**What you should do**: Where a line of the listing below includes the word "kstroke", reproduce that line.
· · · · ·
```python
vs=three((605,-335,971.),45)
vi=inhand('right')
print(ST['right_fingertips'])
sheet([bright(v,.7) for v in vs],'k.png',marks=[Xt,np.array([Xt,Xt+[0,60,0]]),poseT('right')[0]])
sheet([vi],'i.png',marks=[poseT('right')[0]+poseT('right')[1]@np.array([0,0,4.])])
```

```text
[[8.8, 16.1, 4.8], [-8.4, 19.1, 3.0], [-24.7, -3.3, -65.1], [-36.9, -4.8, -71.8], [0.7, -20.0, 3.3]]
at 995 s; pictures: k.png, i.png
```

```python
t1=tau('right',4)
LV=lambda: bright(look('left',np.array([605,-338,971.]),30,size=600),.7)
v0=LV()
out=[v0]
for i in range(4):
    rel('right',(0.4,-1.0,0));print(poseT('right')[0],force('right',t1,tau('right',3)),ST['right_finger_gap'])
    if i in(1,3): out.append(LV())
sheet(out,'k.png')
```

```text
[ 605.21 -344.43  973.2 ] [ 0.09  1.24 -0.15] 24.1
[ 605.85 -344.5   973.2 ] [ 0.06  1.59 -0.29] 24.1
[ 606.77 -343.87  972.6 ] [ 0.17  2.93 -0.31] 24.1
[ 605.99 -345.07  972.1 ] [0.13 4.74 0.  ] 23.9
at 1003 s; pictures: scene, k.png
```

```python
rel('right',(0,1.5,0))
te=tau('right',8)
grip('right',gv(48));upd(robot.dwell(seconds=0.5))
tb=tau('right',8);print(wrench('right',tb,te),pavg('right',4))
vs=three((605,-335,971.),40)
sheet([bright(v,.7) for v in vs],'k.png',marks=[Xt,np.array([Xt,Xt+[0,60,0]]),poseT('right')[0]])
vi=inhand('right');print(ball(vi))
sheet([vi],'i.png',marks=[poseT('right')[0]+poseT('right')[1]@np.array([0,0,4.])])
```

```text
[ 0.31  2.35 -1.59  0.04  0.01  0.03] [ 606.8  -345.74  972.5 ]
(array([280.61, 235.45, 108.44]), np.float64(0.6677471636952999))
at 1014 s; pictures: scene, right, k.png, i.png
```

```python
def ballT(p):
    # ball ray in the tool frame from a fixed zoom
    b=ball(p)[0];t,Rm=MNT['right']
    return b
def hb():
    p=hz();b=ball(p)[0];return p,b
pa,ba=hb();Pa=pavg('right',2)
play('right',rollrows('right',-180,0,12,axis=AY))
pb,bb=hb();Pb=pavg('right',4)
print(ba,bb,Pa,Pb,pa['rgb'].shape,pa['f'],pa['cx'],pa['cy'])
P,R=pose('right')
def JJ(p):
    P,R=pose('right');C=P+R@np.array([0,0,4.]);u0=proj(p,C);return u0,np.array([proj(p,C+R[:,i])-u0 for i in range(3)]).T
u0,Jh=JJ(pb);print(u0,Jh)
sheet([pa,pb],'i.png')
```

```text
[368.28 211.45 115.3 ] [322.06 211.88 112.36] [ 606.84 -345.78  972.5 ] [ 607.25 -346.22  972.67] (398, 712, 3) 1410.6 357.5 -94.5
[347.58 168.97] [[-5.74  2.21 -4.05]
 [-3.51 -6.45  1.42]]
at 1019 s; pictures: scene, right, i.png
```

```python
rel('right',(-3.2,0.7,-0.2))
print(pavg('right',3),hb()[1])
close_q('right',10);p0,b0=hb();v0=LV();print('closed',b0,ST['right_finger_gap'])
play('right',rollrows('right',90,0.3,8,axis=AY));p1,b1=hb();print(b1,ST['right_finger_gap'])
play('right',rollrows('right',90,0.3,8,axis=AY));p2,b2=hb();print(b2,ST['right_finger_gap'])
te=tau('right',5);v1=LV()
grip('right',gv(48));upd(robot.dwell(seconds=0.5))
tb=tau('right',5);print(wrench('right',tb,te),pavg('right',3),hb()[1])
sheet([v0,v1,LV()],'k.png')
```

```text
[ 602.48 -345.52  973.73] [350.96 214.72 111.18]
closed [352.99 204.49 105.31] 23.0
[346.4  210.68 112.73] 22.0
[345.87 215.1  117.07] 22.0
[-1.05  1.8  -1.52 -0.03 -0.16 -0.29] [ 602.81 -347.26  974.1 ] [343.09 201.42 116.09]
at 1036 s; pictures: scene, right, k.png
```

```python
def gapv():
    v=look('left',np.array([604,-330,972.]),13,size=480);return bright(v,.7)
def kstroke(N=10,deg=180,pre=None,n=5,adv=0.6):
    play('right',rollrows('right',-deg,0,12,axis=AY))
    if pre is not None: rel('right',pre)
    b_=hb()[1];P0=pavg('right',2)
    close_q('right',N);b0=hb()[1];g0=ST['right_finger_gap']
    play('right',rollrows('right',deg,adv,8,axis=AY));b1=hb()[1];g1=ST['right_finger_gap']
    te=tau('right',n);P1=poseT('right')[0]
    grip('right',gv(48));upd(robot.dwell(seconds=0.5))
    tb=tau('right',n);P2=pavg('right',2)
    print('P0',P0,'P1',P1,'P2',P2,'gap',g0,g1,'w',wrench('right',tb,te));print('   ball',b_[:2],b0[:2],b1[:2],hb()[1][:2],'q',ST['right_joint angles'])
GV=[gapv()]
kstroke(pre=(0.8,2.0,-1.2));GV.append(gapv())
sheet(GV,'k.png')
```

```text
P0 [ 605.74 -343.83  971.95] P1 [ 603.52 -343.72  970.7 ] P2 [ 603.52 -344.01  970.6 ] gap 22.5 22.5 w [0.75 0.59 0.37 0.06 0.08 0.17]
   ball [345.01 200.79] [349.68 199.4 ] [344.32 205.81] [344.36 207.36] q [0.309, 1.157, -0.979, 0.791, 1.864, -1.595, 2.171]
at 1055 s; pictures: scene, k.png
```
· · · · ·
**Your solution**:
def kstroke(N=10,deg=180,pre=None,n=5,adv=0.6):
kstroke(pre=(0.8,2.0,-1.2));GV.append(gapv())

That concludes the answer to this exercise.